Durante un meeting virtuale del World Economic Forum (Wef), l’amministratore delegato del Fondo monetario internazionale (FMI), Kristalina Georgieva, ha annunciato la svolta: «Ora è il momento di porre fine ai sussidi per i combustibili fossili e creare un’economia più verde e più equa per il futuro».

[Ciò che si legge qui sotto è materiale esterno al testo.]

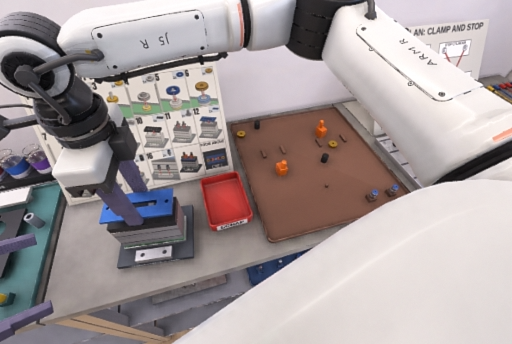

La Georgieva lo ha dichiarato in occasione del lancio del “Great Reset”, l’iniziativa globale del Wef per costruire un mondo migliore dopo la pandemia di Covid-19, mettendo così tutto il peso dell’FMI sull’accelerazione del passaggio dai combustibili fossili alla green economy.

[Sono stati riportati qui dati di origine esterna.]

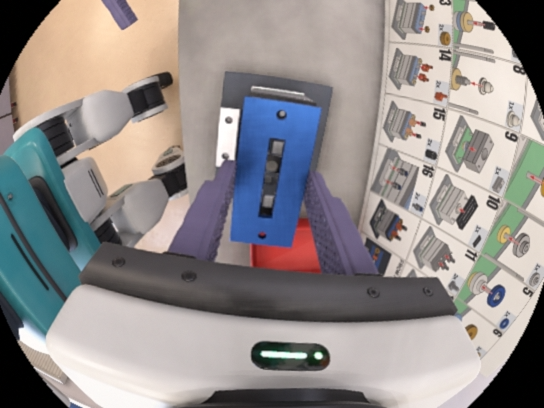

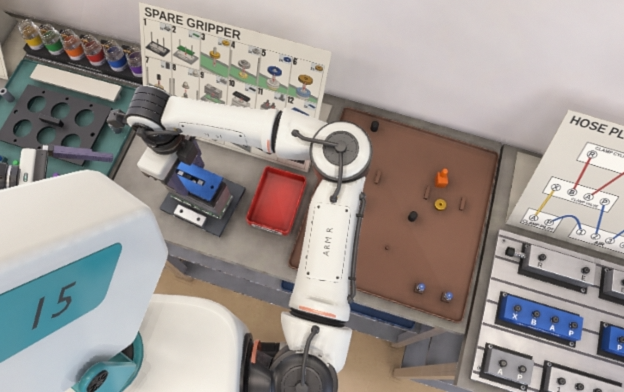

La Georgieva ha sottolineato che «ora dobbiamo fare un passo avanti, usare tutta la forza che abbiamo, che nel caso del FMI ammonta a 1 trilione di dollari per garantire che la storia parli di una grande ripresa e non di un grande rovesciamento. Questo significa mettere in atto i giusti investimenti e incentivi e rompere con quelli insostenibili. Sono particolarmente desiderosa di sfruttare i bassi prezzi del petrolio per eliminare i sussidi dannosi».

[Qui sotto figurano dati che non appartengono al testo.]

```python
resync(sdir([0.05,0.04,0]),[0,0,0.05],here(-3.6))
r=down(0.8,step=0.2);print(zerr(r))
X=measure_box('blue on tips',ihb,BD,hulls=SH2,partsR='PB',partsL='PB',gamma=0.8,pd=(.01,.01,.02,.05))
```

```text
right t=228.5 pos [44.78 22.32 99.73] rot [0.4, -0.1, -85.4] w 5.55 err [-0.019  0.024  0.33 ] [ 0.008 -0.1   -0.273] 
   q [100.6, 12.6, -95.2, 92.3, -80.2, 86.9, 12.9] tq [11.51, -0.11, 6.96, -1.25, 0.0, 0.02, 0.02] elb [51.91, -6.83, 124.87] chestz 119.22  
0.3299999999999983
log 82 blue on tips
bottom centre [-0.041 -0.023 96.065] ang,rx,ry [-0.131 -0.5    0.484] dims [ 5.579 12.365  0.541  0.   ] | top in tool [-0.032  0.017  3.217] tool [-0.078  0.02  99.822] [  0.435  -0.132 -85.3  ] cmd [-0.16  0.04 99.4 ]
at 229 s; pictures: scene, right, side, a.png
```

Il documento “Global Fossil Fuel Subsidies Remain Large: An Update Based on Country-Level Estimates” pubblicato dall’FMI nel 2019 ha stimato sussidi annuali globali per combustibili fossili in 5,2 trilioni di dollari nel 2017, ovvero il 6,5% dell’economia globale, illustrando l’entità della sfida. Secondo il sesto dossier “Stop sussidi alle fonti fossili – Stato dei sussidi e dei finanziamenti diretti e indiretti, al settore Oil&Gas” presentato a fine marzo 2019 da Legambiente, sono invece «circa 18,8 i miliardi di euro che sono arrivati in un anno in Italia al settore delle fonti fossili, tra sussidi diretti e indiretti al consumo o alla produzione di idrocarburi».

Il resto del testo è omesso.